Porter, Scofield & Cox, by James J. Cox, Lake Charles, for plaintiff-appellee.

Before HOOD, CULPEPPER and LEAR, JJ.

HOOD, Judge.

This is an action for a declaratory judgment annulling a paving assessment insofar as it purports to affect a tract of land occupied by plaintiff as a right of way for a railroad.

The suit was instituted by The Kansas City Southern Railroad Company against the City of DeRidder. The property affected by the special assessment is a strip of land on which a part of the main line of defendant's railroad is located, running along the west side of Jefferson Street in DeRidder. The ordinance levying the special assessment asserts that this property has a frontage of 390.7 feet on that street.
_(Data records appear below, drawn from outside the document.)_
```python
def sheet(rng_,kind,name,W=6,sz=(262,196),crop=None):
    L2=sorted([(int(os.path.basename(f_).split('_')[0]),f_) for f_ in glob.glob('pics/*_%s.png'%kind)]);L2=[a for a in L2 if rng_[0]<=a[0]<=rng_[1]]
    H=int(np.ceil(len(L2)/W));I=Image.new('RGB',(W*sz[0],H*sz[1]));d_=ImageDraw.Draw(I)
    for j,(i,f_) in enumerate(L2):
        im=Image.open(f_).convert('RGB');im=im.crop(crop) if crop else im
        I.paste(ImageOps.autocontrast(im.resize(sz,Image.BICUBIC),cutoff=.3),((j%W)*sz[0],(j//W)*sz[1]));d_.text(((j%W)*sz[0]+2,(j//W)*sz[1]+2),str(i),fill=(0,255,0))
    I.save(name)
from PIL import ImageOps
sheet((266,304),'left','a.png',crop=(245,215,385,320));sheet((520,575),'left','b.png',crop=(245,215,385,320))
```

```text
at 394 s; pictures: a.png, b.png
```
Judgment was rendered by the trial court decreeing the assessment to be valid as to 231.9 feet of the railroad property, but decreeing it to be null and void as to the remaining 158.8 feet of that property. Defendant has appealed from that part of the judgment which decrees a portion of the assessment to be invalid. Plaintiff has answered the appeal, demanding that the entire assessment be annulled.

Pursuant to the provisions of LSA-R.S. 33:3306, an ordinance was adopted by the City of DeRidder on August 8, 1966, levying special assessments against a number of items of real property to pay the costs of paving several streets in that city. One of the streets included in the paving project was Jefferson Street, and among the special assessments levied for the paving of that street was one affecting a strip of land on the west side of that street which was listed as being owned by plaintiff railroad company. This special assessment was described in the ordinance as follows:

THE KANSAS CITY SOUTHERN RAILWAY COMPANY

Acquired in COB 57 page 355

A part of the Southeast Quarter of Northeast Quarter (SE 1/4 of NE 1/4) of Section Thirty-three (33), Township Two (2) South, Range Nine (9) West, fronting 403.5 feet on Jefferson Street less Highway Turnout of 3.0 feet on North end and 9.8 feet on south end.
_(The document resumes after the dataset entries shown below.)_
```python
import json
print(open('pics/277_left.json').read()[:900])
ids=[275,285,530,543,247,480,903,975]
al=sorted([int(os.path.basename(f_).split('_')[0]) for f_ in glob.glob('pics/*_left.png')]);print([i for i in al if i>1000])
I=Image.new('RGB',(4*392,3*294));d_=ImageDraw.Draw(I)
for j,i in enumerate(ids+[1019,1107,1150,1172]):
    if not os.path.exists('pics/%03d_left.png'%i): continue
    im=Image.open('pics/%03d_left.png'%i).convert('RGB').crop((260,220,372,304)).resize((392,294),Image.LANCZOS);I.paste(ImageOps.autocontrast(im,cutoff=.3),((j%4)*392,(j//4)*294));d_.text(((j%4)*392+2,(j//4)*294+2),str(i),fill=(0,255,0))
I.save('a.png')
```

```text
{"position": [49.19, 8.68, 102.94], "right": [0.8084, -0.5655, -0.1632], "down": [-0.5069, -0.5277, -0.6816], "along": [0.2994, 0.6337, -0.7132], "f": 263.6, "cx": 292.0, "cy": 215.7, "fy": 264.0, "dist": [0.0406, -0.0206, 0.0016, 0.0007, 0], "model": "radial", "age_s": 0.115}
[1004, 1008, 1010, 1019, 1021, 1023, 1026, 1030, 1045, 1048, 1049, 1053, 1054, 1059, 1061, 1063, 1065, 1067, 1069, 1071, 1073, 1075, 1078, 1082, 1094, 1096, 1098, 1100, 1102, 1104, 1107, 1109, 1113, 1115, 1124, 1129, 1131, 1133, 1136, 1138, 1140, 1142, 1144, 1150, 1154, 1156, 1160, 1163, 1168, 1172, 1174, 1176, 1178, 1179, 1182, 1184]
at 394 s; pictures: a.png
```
Fronting 390.7 feet. $1953.50

Plaintiff does not attack the validity or regularity of the proceedings of the City of DeRidder in leaving these assessments, but it challenges the validity of this particular assessment on the grounds: (1) That the railroad right of way sought to be assessed is not 'real property' within the meaning of LSA-R.S. 33:3301 et seq.; (2) that the property affected by the special assessment will not be benefitted by the improvements; and (3) that the railroad property does not abut the street which is to be improved.
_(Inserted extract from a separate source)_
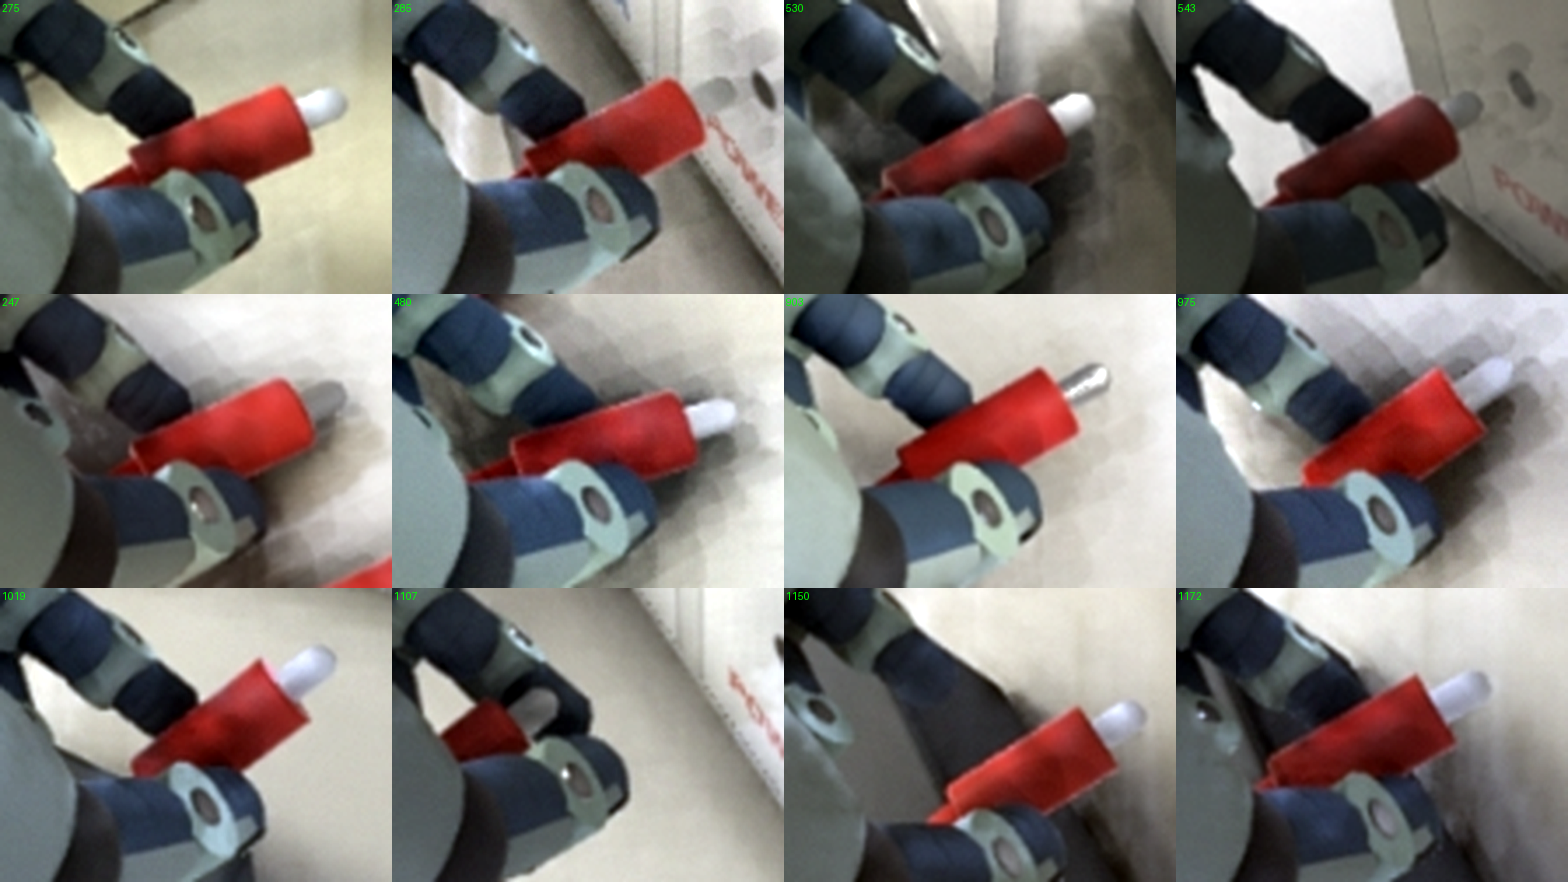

The trial judge concluded that the property sought to be assessed was 'real property' within the meaning of LSA-R.S. 33:3301 et seq., and that it would be benefitted by the improvement. He found, however, that only 231.9 feet of the railroad property abutted the street, and he held that the assessment was valid insofar as it related to that portion of the property. Finding that the remaining 158.8 feet of the property did not abut the street, he held that the assessment was void as to that part of the property.

Jefferson Street runs north and south, and defendant proposes to pave that portion of the street which extends a distance of 390.7 feet, from Mahlon Street on the north to East First Street on the south. The main line of the Kansas City Southern Railroad runs parallel to and along the west side of the right of way of Jefferson Street.

Plaintiff contends primarily that it is not the fee owner of the property, that it owns only a servitude or easement for railroad purposes on the land, that the servitude which it owns is not 'real property' within the meaning of LSA-R.S. 33:3301 et seq., and that the defendant city thus cannot levy a special assessment for street improvement purposes against that right of way. Defendant contends that plaintiff is the fee owner of the property.

At the trial evidence was introduced to show the nature of plaintiff's title to this property. The evidence so produced included an abstract of title to the land. Plaintiff argues that the evidence establishes that it owns only a servitude or casement for railroad purposes, while defendant argues that the evidence shows that plaintiff has fee title to the property.

We have decided that for the purposes of this suit it is immaterial whether plaintiff owns a servitude on or fee title to the railroad property which abuts Jefferson Street on the west, and that it thus is unnecessary for us to determine the exact nature of its title. In our opinion the City of DeRidder may levy a special assessment against the railroad property which abuts the street to be improved, even if we assume that plaintiff is correct in its contention that it owns only a servitude for railroad purposes on that property.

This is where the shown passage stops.